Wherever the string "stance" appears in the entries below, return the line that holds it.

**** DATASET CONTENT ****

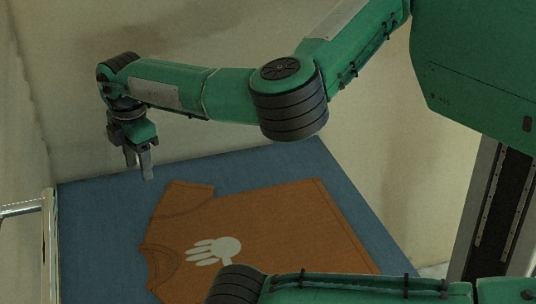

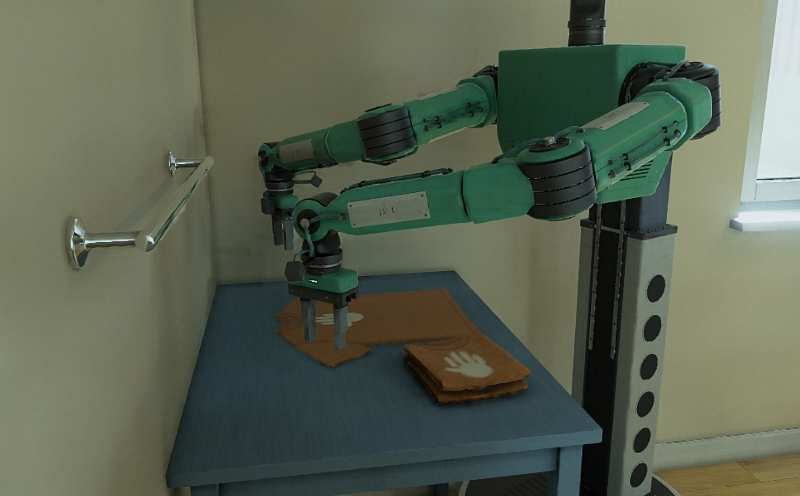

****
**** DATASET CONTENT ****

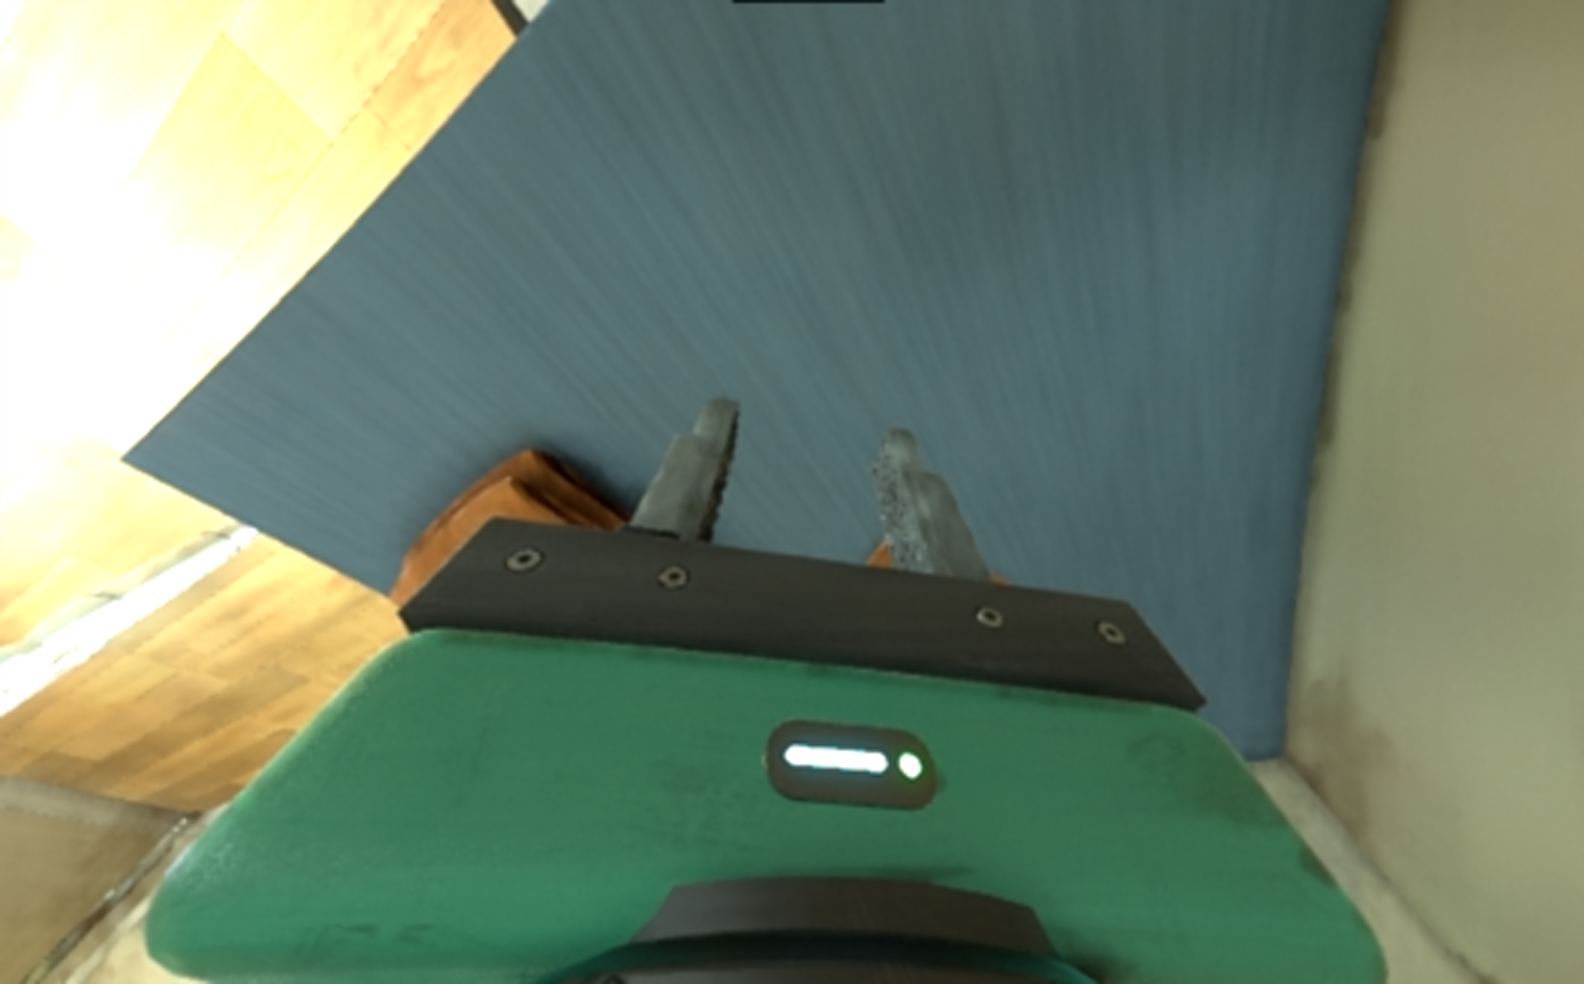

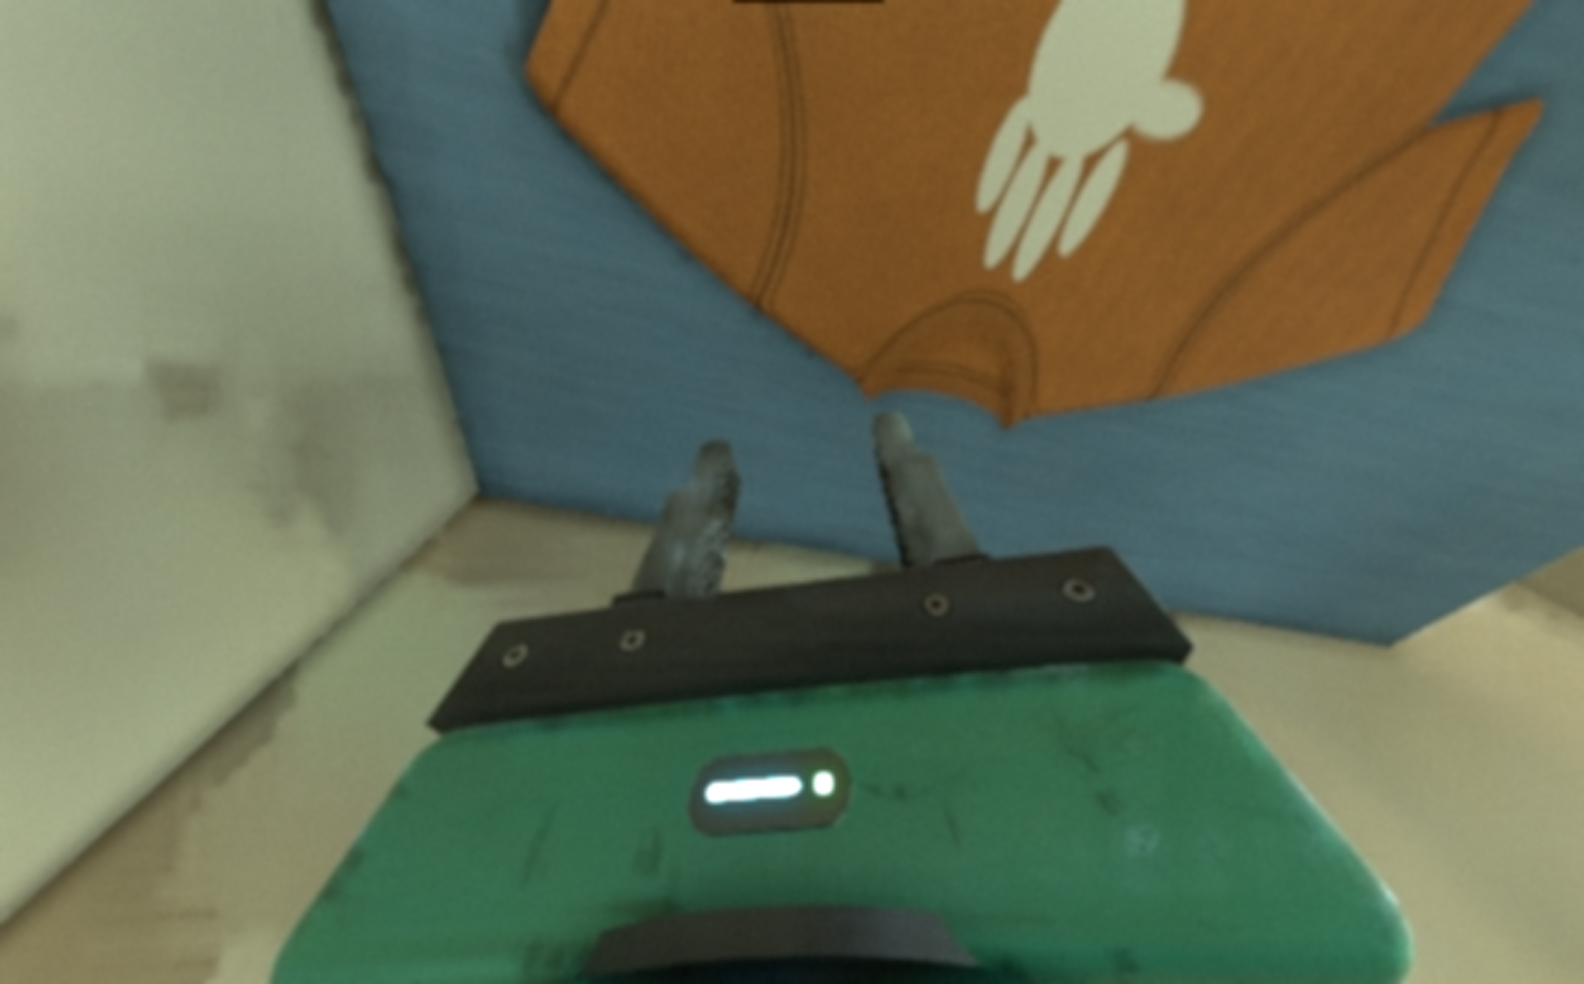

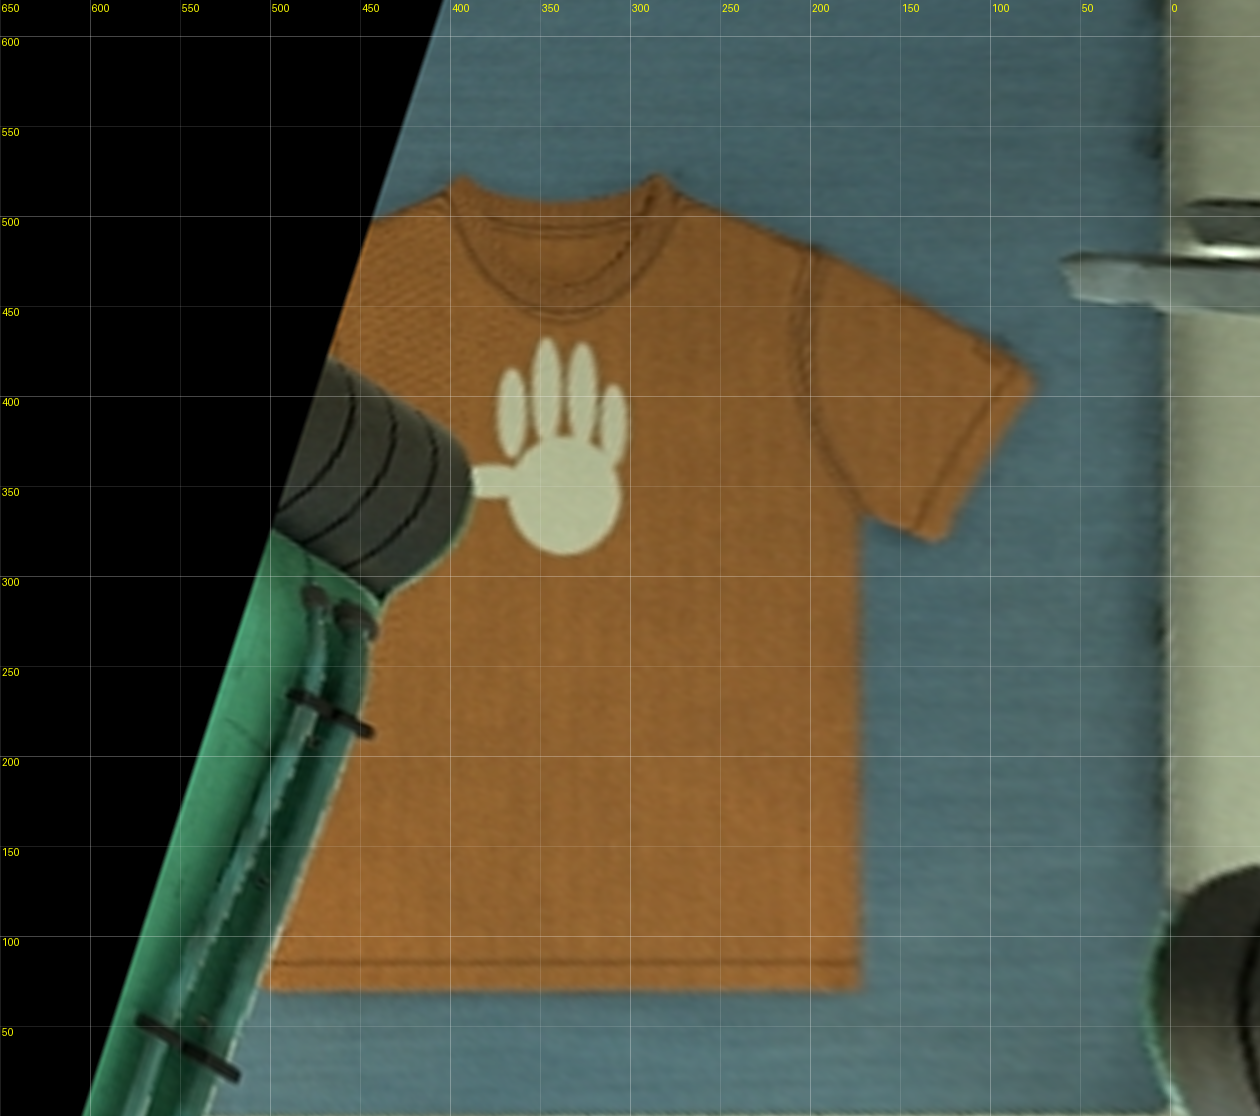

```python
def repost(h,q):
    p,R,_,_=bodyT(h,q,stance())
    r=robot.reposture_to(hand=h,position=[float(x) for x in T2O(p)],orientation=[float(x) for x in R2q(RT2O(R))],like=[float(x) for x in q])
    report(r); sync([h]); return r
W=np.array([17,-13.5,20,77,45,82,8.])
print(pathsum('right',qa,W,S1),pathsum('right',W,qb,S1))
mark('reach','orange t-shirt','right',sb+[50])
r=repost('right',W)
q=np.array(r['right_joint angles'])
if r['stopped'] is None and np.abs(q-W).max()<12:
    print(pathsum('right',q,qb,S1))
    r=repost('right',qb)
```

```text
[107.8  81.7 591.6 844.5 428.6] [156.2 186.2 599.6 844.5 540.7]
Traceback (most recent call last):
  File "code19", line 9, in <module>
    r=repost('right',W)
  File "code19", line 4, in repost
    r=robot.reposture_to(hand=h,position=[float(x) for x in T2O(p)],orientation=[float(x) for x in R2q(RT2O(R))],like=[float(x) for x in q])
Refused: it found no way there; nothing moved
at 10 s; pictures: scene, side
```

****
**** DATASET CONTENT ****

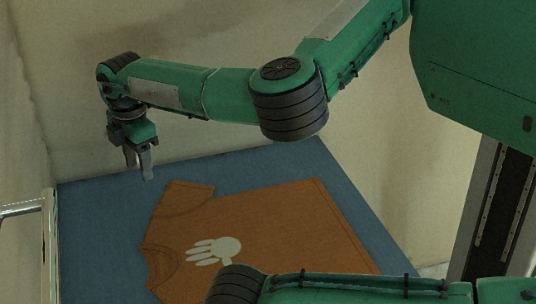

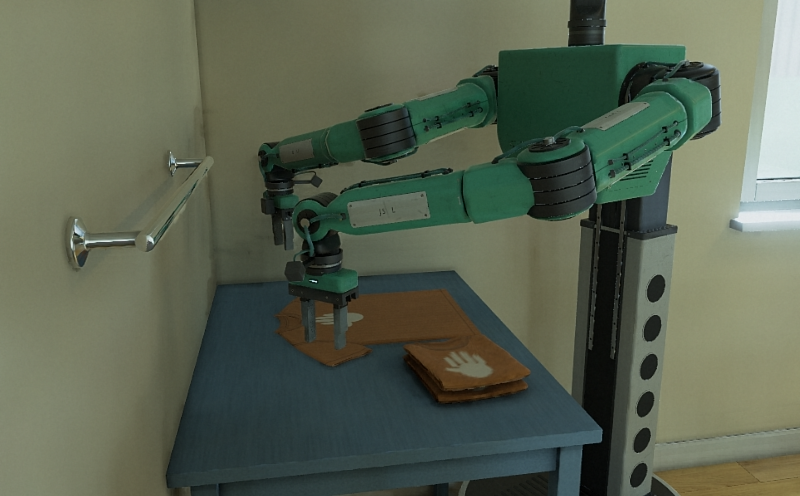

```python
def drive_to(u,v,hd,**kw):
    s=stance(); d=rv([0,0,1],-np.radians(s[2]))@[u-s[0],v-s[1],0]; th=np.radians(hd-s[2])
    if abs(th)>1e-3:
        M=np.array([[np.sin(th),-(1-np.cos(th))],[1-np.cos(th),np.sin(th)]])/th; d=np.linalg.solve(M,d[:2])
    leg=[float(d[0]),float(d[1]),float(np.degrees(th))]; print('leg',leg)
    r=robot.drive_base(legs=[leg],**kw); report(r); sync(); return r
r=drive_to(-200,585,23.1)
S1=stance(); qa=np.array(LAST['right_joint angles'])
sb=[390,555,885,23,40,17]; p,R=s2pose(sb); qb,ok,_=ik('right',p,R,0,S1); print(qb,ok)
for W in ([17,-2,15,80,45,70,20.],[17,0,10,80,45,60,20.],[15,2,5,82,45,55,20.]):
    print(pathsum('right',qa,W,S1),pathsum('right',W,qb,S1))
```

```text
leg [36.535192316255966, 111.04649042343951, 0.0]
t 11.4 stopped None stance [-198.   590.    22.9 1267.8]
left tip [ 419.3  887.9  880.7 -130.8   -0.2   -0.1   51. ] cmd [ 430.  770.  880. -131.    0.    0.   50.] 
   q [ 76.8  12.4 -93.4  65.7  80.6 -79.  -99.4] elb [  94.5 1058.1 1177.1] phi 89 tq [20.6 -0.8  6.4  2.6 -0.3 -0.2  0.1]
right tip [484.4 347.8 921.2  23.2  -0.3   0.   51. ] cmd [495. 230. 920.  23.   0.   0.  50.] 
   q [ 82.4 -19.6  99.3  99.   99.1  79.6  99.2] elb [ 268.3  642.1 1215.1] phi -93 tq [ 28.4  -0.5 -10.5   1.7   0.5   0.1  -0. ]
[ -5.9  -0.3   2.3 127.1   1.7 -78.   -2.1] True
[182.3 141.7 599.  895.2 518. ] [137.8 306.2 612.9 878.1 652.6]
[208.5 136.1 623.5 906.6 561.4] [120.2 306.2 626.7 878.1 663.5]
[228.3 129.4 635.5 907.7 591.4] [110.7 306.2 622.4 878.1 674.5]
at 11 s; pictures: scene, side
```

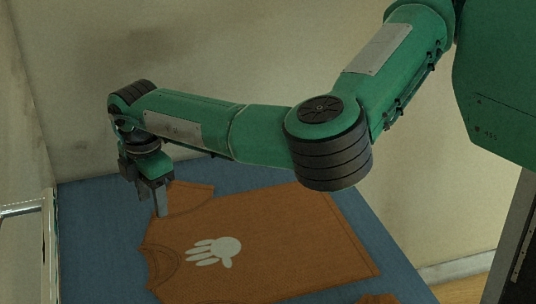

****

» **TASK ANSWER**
    p,R,_,_=bodyT(h,q,stance())
    s=stance(); d=rv([0,0,1],-np.radians(s[2]))@[u-s[0],v-s[1],0]; th=np.radians(hd-s[2])
S1=stance(); qa=np.array(LAST['right_joint angles'])
t 11.4 stopped None stance [-198.   590.    22.9 1267.8]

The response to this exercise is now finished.